The forceful and dynamic tension between ideation and form gives rise to every single phenomenon of the metastate. Consciousness seeks to create the perfect expression of its potential. But no single expression can possibly contain the fullness of consciousness. Yet in attempting to create the perfect expression consciousness creates a myriad of finite, temporal, knowing and active expressions of itself.

Consciousness seeks to contain itself in its expressions. But it can not be so contained. So by default, consciousness creates a multiplicity of finite forms to express its own infinity. It creates a temporal flow to express its eternity. It creates knowledge to express its omniscience. It creates activity to express its omnipotence. Each individual form represents a fleeting manifestation of consciousness arising out of the potential of the hyperstate into the actuality of the metastate, and then subsiding again into the hyperstate.

The rising and subsiding of forms from the potential of the hyperstate into the actuality of the metastate and back again is called, in the Sanskrit literature, the "dance of Siva." It is the perpetual, creative play of consciousness becoming aware of itself and loving itself. This is the lila of existence, the drama of consciousness.

In the prologue to the fourth Gospel, the author of the Apocalypse makes it clear that what I am here calling ideation and form are coeval. In the Gospel for ideation he uses the term logos and for form the term arche. "In the beginning (arche) was the word (logos)..." We can translate this as, "In the thought is the process of thought."

He also makes it perfectly clear that form becomes, by the energy inherent in the process of thought, the principle of life itself, which irradiates as energy. He describes it specifically as "light." "Through him (referring to logos) all things came into being (referring to arche)..." Further, "in him (logos) was life (arche), and the life was the light of men." In other words, "Through the process of thought all thoughts come to be; in the process of thought is thought, and thought is the energy of life."

The "light," of course, should not be taken to mean physical light only, which is merely its most obvious manifestation. It is the one energy from which differentiate all of the energies of existence. This energy is the creativity of consciousness.

The creativity of consciousness is simply its activity. In its universal aspect this creative energy of the thought process and the multitude of thoughts it produces is called in the New Testament pneuma. In the Sanskrit it is termed prakriti shakti. In both contexts it refers to the metastate.

Thanks to relativity theory and its confirmation by the researches of nuclear physicists, we can confirm that "matter" and "energy" are just two different aspects of the same underlying "stuff." Matter and energy are completely interchangeable with one another according to the formula E=mc2 where E represents energy and m represents matter.

Further, through quantum theory we have come to a growing understanding of the subatomic world that has revealed the intrinsically dynamic nature of what was formerly thought to be lifeless matter. Physicists have discovered that the constituents of atoms, the subatomic particles, are more like dynamic patterns than the isolated entities they were once thought to be.

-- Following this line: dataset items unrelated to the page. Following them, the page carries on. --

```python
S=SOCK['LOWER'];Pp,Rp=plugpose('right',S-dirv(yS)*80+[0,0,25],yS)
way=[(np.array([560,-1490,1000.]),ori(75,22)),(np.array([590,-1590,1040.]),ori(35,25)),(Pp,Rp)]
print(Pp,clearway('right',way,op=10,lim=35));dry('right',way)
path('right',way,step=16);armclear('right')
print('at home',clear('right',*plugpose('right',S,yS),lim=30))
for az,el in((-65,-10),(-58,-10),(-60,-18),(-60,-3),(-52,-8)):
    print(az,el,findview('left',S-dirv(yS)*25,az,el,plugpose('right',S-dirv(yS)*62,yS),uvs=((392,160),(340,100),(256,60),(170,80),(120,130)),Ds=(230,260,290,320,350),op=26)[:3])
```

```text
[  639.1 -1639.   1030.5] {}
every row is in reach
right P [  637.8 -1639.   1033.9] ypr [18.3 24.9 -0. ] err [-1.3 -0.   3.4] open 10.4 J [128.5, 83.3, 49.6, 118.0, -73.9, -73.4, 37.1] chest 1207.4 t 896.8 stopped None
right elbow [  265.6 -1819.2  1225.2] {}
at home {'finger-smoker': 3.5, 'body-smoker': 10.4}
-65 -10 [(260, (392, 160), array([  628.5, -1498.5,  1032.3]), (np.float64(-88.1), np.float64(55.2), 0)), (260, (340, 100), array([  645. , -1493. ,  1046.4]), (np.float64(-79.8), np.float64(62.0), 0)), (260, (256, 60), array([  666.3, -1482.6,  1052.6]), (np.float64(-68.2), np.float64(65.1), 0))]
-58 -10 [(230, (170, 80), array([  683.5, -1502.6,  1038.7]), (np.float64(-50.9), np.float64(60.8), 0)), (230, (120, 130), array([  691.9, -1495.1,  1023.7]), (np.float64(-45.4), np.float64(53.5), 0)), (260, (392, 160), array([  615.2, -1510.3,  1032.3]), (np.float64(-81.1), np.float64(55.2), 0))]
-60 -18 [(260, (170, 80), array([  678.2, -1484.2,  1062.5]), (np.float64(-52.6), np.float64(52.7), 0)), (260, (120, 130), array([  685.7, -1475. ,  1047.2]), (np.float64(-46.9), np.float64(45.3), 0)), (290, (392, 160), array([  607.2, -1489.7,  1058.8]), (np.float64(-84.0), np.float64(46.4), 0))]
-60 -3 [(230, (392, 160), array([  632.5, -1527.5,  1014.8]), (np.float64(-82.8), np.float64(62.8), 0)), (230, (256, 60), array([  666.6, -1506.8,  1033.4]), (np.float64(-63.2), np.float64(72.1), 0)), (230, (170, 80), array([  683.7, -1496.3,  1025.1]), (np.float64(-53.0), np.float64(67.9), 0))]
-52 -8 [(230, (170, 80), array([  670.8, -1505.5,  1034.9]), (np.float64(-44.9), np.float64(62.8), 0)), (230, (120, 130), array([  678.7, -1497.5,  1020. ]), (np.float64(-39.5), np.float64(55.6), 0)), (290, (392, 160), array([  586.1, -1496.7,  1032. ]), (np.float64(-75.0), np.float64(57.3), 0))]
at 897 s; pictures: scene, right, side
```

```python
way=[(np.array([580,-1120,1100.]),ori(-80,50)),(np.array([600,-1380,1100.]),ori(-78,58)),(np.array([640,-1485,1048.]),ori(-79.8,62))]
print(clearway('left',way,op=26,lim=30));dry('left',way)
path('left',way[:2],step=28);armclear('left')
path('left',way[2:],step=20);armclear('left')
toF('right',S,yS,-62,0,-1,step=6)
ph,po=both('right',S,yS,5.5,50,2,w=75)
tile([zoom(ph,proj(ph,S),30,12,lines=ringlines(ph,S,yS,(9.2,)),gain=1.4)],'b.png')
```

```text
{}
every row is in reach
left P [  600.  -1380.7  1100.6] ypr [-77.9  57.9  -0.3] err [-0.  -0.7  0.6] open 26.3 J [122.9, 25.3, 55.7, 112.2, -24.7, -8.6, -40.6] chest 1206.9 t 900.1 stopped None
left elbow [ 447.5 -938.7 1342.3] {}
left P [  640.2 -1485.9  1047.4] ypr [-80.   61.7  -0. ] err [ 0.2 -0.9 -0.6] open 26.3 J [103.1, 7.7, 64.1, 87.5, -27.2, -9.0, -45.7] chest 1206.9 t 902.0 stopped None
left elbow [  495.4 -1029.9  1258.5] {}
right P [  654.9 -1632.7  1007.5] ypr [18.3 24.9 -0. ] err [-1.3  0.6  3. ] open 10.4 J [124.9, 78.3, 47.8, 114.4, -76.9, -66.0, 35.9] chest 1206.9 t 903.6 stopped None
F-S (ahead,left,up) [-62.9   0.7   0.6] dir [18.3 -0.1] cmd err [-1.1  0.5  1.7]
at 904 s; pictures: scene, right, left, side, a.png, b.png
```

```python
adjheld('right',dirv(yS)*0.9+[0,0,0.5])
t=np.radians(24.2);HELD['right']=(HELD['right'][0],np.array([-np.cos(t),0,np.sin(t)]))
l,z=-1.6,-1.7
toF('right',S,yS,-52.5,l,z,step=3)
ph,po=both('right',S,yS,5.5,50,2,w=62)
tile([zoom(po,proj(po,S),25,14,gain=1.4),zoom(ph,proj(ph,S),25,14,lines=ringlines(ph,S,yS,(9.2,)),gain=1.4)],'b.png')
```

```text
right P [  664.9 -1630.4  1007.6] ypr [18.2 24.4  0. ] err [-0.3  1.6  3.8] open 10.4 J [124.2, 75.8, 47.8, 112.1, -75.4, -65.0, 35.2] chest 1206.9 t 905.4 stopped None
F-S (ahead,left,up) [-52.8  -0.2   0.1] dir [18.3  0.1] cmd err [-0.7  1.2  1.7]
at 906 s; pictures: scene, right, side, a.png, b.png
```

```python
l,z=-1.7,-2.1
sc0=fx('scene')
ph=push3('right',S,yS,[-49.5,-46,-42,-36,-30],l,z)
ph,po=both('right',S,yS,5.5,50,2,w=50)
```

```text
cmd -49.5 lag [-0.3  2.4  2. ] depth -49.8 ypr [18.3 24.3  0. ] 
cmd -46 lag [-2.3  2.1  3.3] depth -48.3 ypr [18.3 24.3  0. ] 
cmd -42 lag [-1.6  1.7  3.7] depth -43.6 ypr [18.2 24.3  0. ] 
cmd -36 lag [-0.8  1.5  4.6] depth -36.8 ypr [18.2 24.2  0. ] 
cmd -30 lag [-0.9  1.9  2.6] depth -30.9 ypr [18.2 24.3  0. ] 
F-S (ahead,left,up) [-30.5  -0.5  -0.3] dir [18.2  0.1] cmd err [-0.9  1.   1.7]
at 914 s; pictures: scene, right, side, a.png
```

They form integral parts of a totally indivisible network of energy interactions.

These interactions consist of the ceaseless flow of energy. The flow manifests itself as the exchange of "particles." The subatomic world presents itself as the dynamic play by which particles are created and destroyed unceasingly. The subatomic world yields a kaleidoscope of energy patterns, changing without end.

The particle interactions build up what appear to our senses as stable structures. These in turn form our material world. These structures are not static but instead oscillate in rhythmic activity. All matter engages in perpetual motion. The continual cosmic dance of energy that modern physicists observe is testimony to the ancient wisdom of the metaphysic of ecstasy.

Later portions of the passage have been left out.